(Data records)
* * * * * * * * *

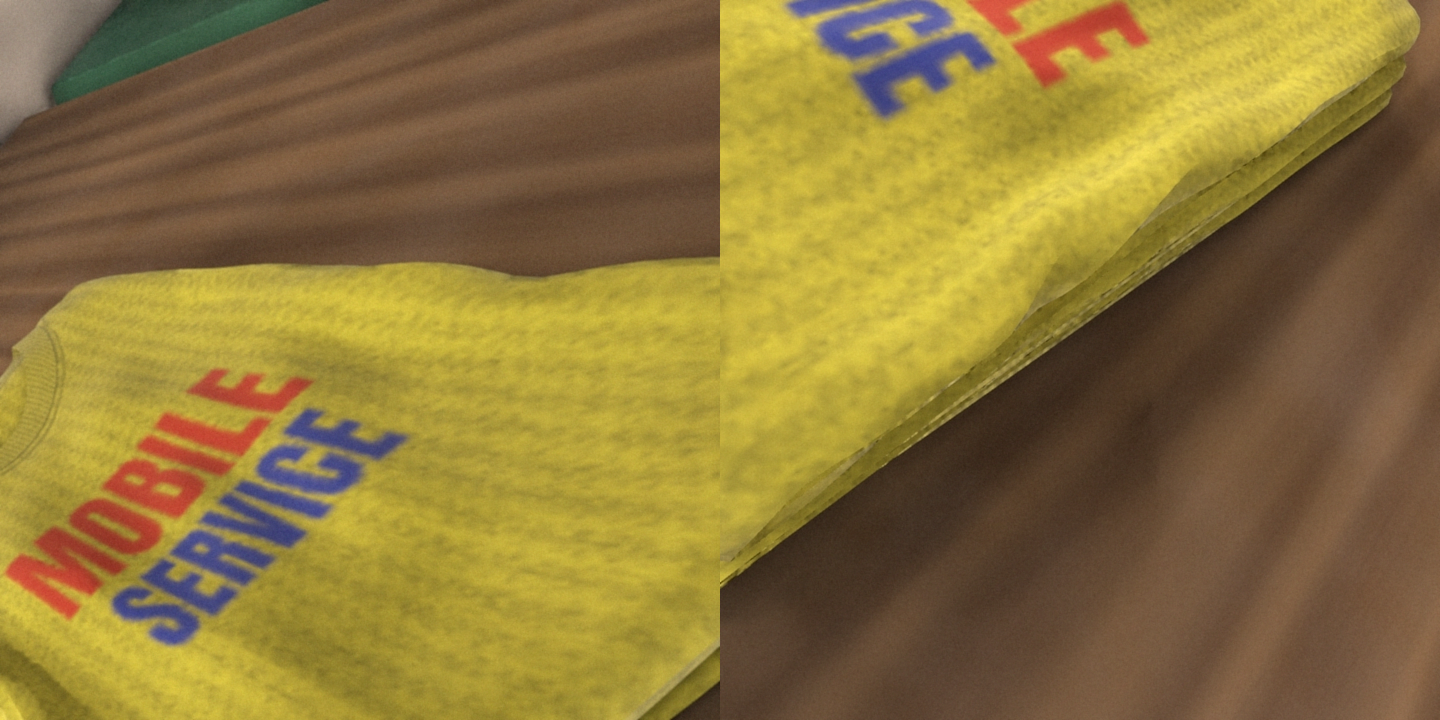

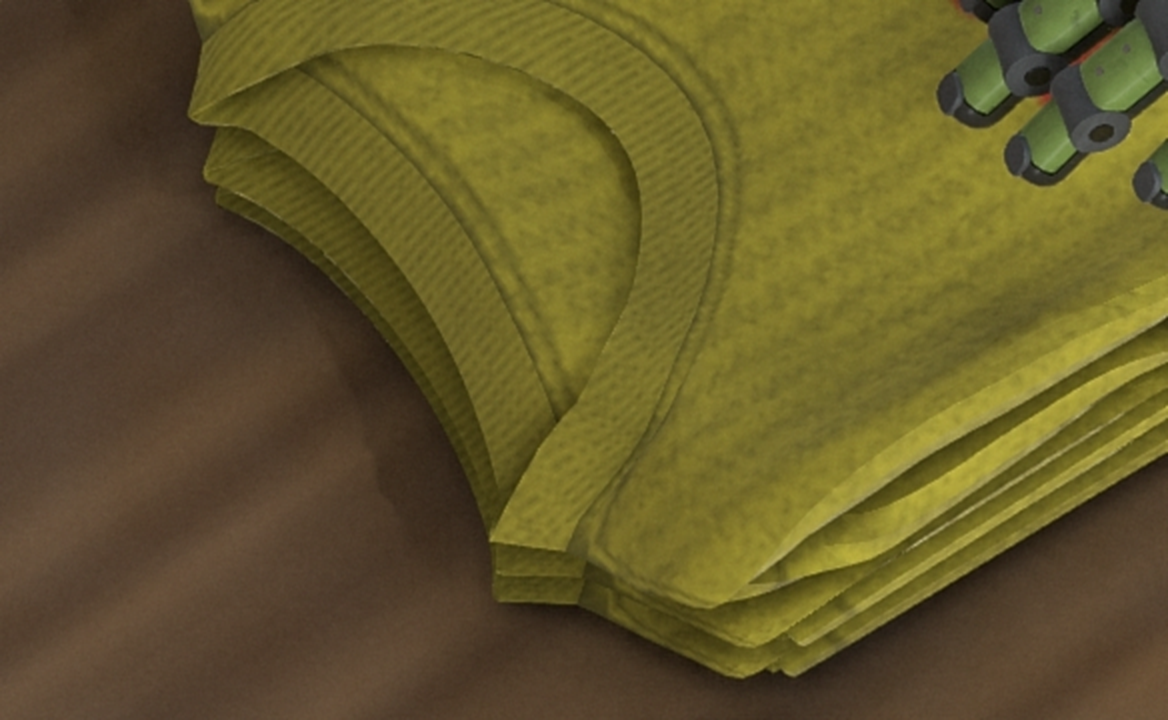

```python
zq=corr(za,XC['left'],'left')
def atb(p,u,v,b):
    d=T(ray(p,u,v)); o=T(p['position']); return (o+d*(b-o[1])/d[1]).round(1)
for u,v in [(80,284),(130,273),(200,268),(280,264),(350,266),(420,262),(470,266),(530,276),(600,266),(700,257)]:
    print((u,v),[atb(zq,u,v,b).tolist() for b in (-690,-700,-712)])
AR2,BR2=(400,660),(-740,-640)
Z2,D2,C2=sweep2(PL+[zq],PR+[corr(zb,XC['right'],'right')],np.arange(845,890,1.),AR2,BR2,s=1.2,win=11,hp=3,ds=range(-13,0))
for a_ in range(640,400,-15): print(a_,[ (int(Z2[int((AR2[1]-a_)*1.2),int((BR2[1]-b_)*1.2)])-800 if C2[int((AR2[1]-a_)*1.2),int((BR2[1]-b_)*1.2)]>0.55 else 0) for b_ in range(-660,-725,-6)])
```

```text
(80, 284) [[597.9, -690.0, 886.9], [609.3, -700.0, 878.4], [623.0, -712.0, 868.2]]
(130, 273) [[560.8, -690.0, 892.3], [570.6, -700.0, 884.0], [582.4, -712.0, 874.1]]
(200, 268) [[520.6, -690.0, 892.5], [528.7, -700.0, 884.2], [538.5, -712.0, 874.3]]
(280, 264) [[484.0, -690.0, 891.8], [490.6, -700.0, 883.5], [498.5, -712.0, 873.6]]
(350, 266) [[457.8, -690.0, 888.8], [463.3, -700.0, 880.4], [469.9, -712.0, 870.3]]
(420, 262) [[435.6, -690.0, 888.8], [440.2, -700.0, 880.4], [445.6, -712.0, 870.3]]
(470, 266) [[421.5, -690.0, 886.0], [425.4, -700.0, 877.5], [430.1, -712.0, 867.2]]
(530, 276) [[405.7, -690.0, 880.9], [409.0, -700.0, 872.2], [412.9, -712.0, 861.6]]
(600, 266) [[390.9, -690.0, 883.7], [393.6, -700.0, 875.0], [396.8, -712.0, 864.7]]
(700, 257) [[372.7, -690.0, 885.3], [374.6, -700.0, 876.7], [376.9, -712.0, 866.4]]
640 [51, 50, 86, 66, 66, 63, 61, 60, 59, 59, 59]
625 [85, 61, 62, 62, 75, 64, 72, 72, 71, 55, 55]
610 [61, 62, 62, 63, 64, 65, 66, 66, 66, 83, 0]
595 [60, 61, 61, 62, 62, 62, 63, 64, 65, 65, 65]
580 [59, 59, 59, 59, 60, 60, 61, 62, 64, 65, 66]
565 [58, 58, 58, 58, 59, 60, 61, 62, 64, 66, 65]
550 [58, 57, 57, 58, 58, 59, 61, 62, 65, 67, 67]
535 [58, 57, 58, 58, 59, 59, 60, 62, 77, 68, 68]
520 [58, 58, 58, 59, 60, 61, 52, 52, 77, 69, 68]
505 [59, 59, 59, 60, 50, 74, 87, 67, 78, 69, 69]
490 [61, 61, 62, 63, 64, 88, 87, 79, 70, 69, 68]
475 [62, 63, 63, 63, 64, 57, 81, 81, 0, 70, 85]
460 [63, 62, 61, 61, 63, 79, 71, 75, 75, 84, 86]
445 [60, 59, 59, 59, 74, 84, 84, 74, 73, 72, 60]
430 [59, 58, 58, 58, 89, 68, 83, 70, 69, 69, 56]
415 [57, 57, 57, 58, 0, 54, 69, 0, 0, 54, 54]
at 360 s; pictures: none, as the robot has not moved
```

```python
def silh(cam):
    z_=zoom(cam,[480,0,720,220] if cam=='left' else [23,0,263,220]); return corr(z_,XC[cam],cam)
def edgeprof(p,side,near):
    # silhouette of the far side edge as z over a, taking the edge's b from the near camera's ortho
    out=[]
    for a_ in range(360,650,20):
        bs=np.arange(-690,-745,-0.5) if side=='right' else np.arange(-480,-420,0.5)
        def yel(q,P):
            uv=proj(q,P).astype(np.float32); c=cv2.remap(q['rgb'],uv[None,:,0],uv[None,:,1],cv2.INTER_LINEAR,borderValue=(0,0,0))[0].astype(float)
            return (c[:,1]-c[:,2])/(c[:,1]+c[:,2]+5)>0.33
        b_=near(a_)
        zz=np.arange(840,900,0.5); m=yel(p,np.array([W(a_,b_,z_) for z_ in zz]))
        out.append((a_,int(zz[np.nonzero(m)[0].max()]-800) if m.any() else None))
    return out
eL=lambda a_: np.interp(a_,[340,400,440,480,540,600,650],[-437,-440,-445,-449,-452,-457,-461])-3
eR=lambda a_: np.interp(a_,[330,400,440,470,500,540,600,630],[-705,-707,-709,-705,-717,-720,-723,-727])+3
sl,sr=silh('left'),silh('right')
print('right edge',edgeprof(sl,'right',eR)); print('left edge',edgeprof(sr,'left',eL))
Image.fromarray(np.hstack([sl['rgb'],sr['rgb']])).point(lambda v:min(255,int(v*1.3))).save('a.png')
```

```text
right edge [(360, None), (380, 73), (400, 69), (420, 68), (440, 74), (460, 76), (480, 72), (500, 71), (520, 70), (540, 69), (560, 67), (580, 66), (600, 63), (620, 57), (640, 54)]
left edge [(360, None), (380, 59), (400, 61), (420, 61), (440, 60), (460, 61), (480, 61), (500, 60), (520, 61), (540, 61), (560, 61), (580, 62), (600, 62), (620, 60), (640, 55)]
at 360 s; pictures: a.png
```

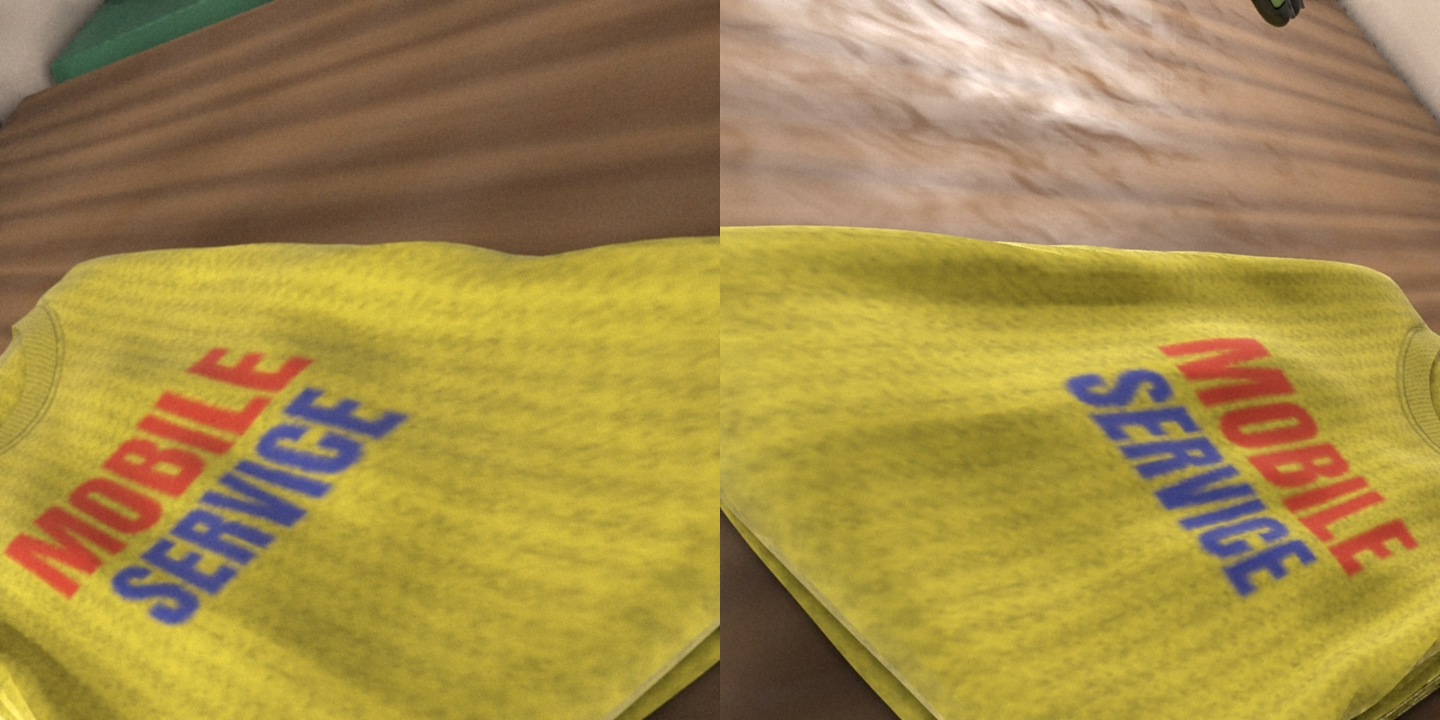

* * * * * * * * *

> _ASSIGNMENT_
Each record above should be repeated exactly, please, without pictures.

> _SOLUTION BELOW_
```python
zq=corr(za,XC['left'],'left')
def atb(p,u,v,b):
    d=T(ray(p,u,v)); o=T(p['position']); return (o+d*(b-o[1])/d[1]).round(1)
for u,v in [(80,284),(130,273),(200,268),(280,264),(350,266),(420,262),(470,266),(530,276),(600,266),(700,257)]:
    print((u,v),[atb(zq,u,v,b).tolist() for b in (-690,-700,-712)])
AR2,BR2=(400,660),(-740,-640)
Z2,D2,C2=sweep2(PL+[zq],PR+[corr(zb,XC['right'],'right')],np.arange(845,890,1.),AR2,BR2,s=1.2,win=11,hp=3,ds=range(-13,0))
for a_ in range(640,400,-15): print(a_,[ (int(Z2[int((AR2[1]-a_)*1.2),int((BR2[1]-b_)*1.2)])-800 if C2[int((AR2[1]-a_)*1.2),int((BR2[1]-b_)*1.2)]>0.55 else 0) for b_ in range(-660,-725,-6)])
```

```text
(80, 284) [[597.9, -690.0, 886.9], [609.3, -700.0, 878.4], [623.0, -712.0, 868.2]]
(130, 273) [[560.8, -690.0, 892.3], [570.6, -700.0, 884.0], [582.4, -712.0, 874.1]]
(200, 268) [[520.6, -690.0, 892.5], [528.7, -700.0, 884.2], [538.5, -712.0, 874.3]]
(280, 264) [[484.0, -690.0, 891.8], [490.6, -700.0, 883.5], [498.5, -712.0, 873.6]]
(350, 266) [[457.8, -690.0, 888.8], [463.3, -700.0, 880.4], [469.9, -712.0, 870.3]]
(420, 262) [[435.6, -690.0, 888.8], [440.2, -700.0, 880.4], [445.6, -712.0, 870.3]]
(470, 266) [[421.5, -690.0, 886.0], [425.4, -700.0, 877.5], [430.1, -712.0, 867.2]]
(530, 276) [[405.7, -690.0, 880.9], [409.0, -700.0, 872.2], [412.9, -712.0, 861.6]]
(600, 266) [[390.9, -690.0, 883.7], [393.6, -700.0, 875.0], [396.8, -712.0, 864.7]]
(700, 257) [[372.7, -690.0, 885.3], [374.6, -700.0, 876.7], [376.9, -712.0, 866.4]]
640 [51, 50, 86, 66, 66, 63, 61, 60, 59, 59, 59]
625 [85, 61, 62, 62, 75, 64, 72, 72, 71, 55, 55]
610 [61, 62, 62, 63, 64, 65, 66, 66, 66, 83, 0]
595 [60, 61, 61, 62, 62, 62, 63, 64, 65, 65, 65]
580 [59, 59, 59, 59, 60, 60, 61, 62, 64, 65, 66]
565 [58, 58, 58, 58, 59, 60, 61, 62, 64, 66, 65]
550 [58, 57, 57, 58, 58, 59, 61, 62, 65, 67, 67]
535 [58, 57, 58, 58, 59, 59, 60, 62, 77, 68, 68]
520 [58, 58, 58, 59, 60, 61, 52, 52, 77, 69, 68]
505 [59, 59, 59, 60, 50, 74, 87, 67, 78, 69, 69]
490 [61, 61, 62, 63, 64, 88, 87, 79, 70, 69, 68]
475 [62, 63, 63, 63, 64, 57, 81, 81, 0, 70, 85]
460 [63, 62, 61, 61, 63, 79, 71, 75, 75, 84, 86]
445 [60, 59, 59, 59, 74, 84, 84, 74, 73, 72, 60]
430 [59, 58, 58, 58, 89, 68, 83, 70, 69, 69, 56]
415 [57, 57, 57, 58, 0, 54, 69, 0, 0, 54, 54]
at 360 s; pictures: none, as the robot has not moved
```

```python
def silh(cam):
    z_=zoom(cam,[480,0,720,220] if cam=='left' else [23,0,263,220]); return corr(z_,XC[cam],cam)
def edgeprof(p,side,near):
    # silhouette of the far side edge as z over a, taking the edge's b from the near camera's ortho
    out=[]
    for a_ in range(360,650,20):
        bs=np.arange(-690,-745,-0.5) if side=='right' else np.arange(-480,-420,0.5)
        def yel(q,P):
            uv=proj(q,P).astype(np.float32); c=cv2.remap(q['rgb'],uv[None,:,0],uv[None,:,1],cv2.INTER_LINEAR,borderValue=(0,0,0))[0].astype(float)
            return (c[:,1]-c[:,2])/(c[:,1]+c[:,2]+5)>0.33
        b_=near(a_)
        zz=np.arange(840,900,0.5); m=yel(p,np.array([W(a_,b_,z_) for z_ in zz]))
        out.append((a_,int(zz[np.nonzero(m)[0].max()]-800) if m.any() else None))
    return out
eL=lambda a_: np.interp(a_,[340,400,440,480,540,600,650],[-437,-440,-445,-449,-452,-457,-461])-3
eR=lambda a_: np.interp(a_,[330,400,440,470,500,540,600,630],[-705,-707,-709,-705,-717,-720,-723,-727])+3
sl,sr=silh('left'),silh('right')
print('right edge',edgeprof(sl,'right',eR)); print('left edge',edgeprof(sr,'left',eL))
Image.fromarray(np.hstack([sl['rgb'],sr['rgb']])).point(lambda v:min(255,int(v*1.3))).save('a.png')
```

```text
right edge [(360, None), (380, 73), (400, 69), (420, 68), (440, 74), (460, 76), (480, 72), (500, 71), (520, 70), (540, 69), (560, 67), (580, 66), (600, 63), (620, 57), (640, 54)]
left edge [(360, None), (380, 59), (400, 61), (420, 61), (440, 60), (460, 61), (480, 61), (500, 60), (520, 61), (540, 61), (560, 61), (580, 62), (600, 62), (620, 60), (640, 55)]
at 360 s; pictures: a.png
```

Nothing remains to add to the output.